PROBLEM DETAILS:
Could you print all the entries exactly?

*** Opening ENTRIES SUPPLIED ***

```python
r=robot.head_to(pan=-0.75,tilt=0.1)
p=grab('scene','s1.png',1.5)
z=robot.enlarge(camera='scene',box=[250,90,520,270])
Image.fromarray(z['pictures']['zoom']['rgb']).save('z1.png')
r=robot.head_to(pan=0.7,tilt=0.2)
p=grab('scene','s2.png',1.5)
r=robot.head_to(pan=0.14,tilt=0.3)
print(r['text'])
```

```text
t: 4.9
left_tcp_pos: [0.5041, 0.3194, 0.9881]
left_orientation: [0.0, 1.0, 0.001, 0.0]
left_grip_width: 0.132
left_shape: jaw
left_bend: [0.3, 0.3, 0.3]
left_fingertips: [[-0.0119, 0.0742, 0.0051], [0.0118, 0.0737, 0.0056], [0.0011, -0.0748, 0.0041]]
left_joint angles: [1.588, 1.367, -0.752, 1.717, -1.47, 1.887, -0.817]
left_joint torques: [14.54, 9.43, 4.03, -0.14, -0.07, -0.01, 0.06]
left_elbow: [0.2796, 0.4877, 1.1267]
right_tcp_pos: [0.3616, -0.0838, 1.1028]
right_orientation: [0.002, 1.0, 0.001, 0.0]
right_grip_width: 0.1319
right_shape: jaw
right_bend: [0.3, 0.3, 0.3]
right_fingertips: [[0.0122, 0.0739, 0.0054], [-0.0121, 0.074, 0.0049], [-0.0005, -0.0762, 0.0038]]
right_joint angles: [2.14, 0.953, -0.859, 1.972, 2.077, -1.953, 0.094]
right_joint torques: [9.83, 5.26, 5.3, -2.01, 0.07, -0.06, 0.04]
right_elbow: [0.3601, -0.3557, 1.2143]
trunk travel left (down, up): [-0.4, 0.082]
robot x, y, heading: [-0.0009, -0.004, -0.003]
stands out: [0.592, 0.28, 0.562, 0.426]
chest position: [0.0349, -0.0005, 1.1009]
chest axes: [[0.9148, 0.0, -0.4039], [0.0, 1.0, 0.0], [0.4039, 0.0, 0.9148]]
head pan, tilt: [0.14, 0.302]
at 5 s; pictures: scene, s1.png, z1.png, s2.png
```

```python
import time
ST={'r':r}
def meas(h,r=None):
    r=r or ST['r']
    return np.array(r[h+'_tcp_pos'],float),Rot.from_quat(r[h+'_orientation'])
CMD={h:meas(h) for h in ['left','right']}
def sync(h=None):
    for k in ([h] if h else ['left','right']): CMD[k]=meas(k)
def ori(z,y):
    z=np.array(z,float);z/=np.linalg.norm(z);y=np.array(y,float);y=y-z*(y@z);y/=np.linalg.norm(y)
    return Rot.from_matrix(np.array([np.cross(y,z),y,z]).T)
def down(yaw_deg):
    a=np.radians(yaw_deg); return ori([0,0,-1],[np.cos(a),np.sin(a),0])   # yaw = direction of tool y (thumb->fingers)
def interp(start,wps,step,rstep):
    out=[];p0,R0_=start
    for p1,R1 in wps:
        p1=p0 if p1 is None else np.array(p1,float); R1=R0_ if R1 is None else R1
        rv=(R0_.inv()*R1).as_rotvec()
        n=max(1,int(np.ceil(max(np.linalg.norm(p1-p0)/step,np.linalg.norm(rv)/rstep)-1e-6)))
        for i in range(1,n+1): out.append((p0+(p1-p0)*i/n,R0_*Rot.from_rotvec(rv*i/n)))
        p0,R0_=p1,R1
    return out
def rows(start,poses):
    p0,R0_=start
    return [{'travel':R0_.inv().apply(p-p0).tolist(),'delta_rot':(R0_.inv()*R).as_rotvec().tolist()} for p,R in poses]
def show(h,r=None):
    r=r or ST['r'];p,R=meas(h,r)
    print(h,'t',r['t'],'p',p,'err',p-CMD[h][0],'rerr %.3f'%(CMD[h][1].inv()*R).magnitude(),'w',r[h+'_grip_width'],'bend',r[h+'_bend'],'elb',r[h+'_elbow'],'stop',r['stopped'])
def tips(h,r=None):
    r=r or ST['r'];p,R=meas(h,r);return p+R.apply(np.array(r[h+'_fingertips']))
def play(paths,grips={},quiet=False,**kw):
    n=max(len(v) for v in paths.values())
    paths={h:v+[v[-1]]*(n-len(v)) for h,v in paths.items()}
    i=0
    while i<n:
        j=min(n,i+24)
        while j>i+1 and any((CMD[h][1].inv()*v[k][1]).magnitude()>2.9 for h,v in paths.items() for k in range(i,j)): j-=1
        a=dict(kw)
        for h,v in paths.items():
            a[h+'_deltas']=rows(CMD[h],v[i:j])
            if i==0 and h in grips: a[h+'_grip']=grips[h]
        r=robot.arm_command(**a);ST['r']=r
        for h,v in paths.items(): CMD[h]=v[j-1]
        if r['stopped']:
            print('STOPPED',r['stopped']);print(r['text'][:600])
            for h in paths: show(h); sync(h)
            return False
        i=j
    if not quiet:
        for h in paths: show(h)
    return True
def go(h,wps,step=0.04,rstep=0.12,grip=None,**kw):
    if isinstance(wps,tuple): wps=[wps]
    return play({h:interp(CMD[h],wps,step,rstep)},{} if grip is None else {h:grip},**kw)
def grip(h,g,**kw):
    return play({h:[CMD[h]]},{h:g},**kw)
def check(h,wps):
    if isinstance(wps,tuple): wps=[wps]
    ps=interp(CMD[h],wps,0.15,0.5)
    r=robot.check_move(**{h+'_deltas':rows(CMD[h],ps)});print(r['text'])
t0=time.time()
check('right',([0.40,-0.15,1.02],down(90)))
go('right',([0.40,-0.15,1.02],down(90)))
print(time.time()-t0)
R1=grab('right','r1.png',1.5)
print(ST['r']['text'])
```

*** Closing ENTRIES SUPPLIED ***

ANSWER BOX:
```python
r=robot.head_to(pan=-0.75,tilt=0.1)
p=grab('scene','s1.png',1.5)
z=robot.enlarge(camera='scene',box=[250,90,520,270])
Image.fromarray(z['pictures']['zoom']['rgb']).save('z1.png')
r=robot.head_to(pan=0.7,tilt=0.2)
p=grab('scene','s2.png',1.5)
r=robot.head_to(pan=0.14,tilt=0.3)
print(r['text'])
```

```text
t: 4.9
left_tcp_pos: [0.5041, 0.3194, 0.9881]
left_orientation: [0.0, 1.0, 0.001, 0.0]
left_grip_width: 0.132
left_shape: jaw
left_bend: [0.3, 0.3, 0.3]
left_fingertips: [[-0.0119, 0.0742, 0.0051], [0.0118, 0.0737, 0.0056], [0.0011, -0.0748, 0.0041]]
left_joint angles: [1.588, 1.367, -0.752, 1.717, -1.47, 1.887, -0.817]
left_joint torques: [14.54, 9.43, 4.03, -0.14, -0.07, -0.01, 0.06]
left_elbow: [0.2796, 0.4877, 1.1267]
right_tcp_pos: [0.3616, -0.0838, 1.1028]
right_orientation: [0.002, 1.0, 0.001, 0.0]
right_grip_width: 0.1319
right_shape: jaw
right_bend: [0.3, 0.3, 0.3]
right_fingertips: [[0.0122, 0.0739, 0.0054], [-0.0121, 0.074, 0.0049], [-0.0005, -0.0762, 0.0038]]
right_joint angles: [2.14, 0.953, -0.859, 1.972, 2.077, -1.953, 0.094]
right_joint torques: [9.83, 5.26, 5.3, -2.01, 0.07, -0.06, 0.04]
right_elbow: [0.3601, -0.3557, 1.2143]
trunk travel left (down, up): [-0.4, 0.082]
robot x, y, heading: [-0.0009, -0.004, -0.003]
stands out: [0.592, 0.28, 0.562, 0.426]
chest position: [0.0349, -0.0005, 1.1009]
chest axes: [[0.9148, 0.0, -0.4039], [0.0, 1.0, 0.0], [0.4039, 0.0, 0.9148]]
head pan, tilt: [0.14, 0.302]
at 5 s; pictures: scene, s1.png, z1.png, s2.png
```

```python
import time
ST={'r':r}
def meas(h,r=None):
    r=r or ST['r']
    return np.array(r[h+'_tcp_pos'],float),Rot.from_quat(r[h+'_orientation'])
CMD={h:meas(h) for h in ['left','right']}
def sync(h=None):
    for k in ([h] if h else ['left','right']): CMD[k]=meas(k)
def ori(z,y):
    z=np.array(z,float);z/=np.linalg.norm(z);y=np.array(y,float);y=y-z*(y@z);y/=np.linalg.norm(y)
    return Rot.from_matrix(np.array([np.cross(y,z),y,z]).T)
def down(yaw_deg):
    a=np.radians(yaw_deg); return ori([0,0,-1],[np.cos(a),np.sin(a),0])   # yaw = direction of tool y (thumb->fingers)
def interp(start,wps,step,rstep):
    out=[];p0,R0_=start
    for p1,R1 in wps:
        p1=p0 if p1 is None else np.array(p1,float); R1=R0_ if R1 is None else R1
        rv=(R0_.inv()*R1).as_rotvec()
        n=max(1,int(np.ceil(max(np.linalg.norm(p1-p0)/step,np.linalg.norm(rv)/rstep)-1e-6)))
        for i in range(1,n+1): out.append((p0+(p1-p0)*i/n,R0_*Rot.from_rotvec(rv*i/n)))
        p0,R0_=p1,R1
    return out
def rows(start,poses):
    p0,R0_=start
    return [{'travel':R0_.inv().apply(p-p0).tolist(),'delta_rot':(R0_.inv()*R).as_rotvec().tolist()} for p,R in poses]
def show(h,r=None):
    r=r or ST['r'];p,R=meas(h,r)
    print(h,'t',r['t'],'p',p,'err',p-CMD[h][0],'rerr %.3f'%(CMD[h][1].inv()*R).magnitude(),'w',r[h+'_grip_width'],'bend',r[h+'_bend'],'elb',r[h+'_elbow'],'stop',r['stopped'])
def tips(h,r=None):
    r=r or ST['r'];p,R=meas(h,r);return p+R.apply(np.array(r[h+'_fingertips']))
def play(paths,grips={},quiet=False,**kw):
    n=max(len(v) for v in paths.values())
    paths={h:v+[v[-1]]*(n-len(v)) for h,v in paths.items()}
    i=0
    while i<n:
        j=min(n,i+24)
        while j>i+1 and any((CMD[h][1].inv()*v[k][1]).magnitude()>2.9 for h,v in paths.items() for k in range(i,j)): j-=1
        a=dict(kw)
        for h,v in paths.items():
            a[h+'_deltas']=rows(CMD[h],v[i:j])
            if i==0 and h in grips: a[h+'_grip']=grips[h]
        r=robot.arm_command(**a);ST['r']=r
        for h,v in paths.items(): CMD[h]=v[j-1]
        if r['stopped']:
            print('STOPPED',r['stopped']);print(r['text'][:600])
            for h in paths: show(h); sync(h)
            return False
        i=j
    if not quiet:
        for h in paths: show(h)
    return True
def go(h,wps,step=0.04,rstep=0.12,grip=None,**kw):
    if isinstance(wps,tuple): wps=[wps]
    return play({h:interp(CMD[h],wps,step,rstep)},{} if grip is None else {h:grip},**kw)
def grip(h,g,**kw):
    return play({h:[CMD[h]]},{h:g},**kw)
def check(h,wps):
    if isinstance(wps,tuple): wps=[wps]
    ps=interp(CMD[h],wps,0.15,0.5)
    r=robot.check_move(**{h+'_deltas':rows(CMD[h],ps)});print(r['text'])
t0=time.time()
check('right',([0.40,-0.15,1.02],down(90)))
go('right',([0.40,-0.15,1.02],down(90)))
print(time.time()-t0)
R1=grab('right','r1.png',1.5)
print(ST['r']['text'])
```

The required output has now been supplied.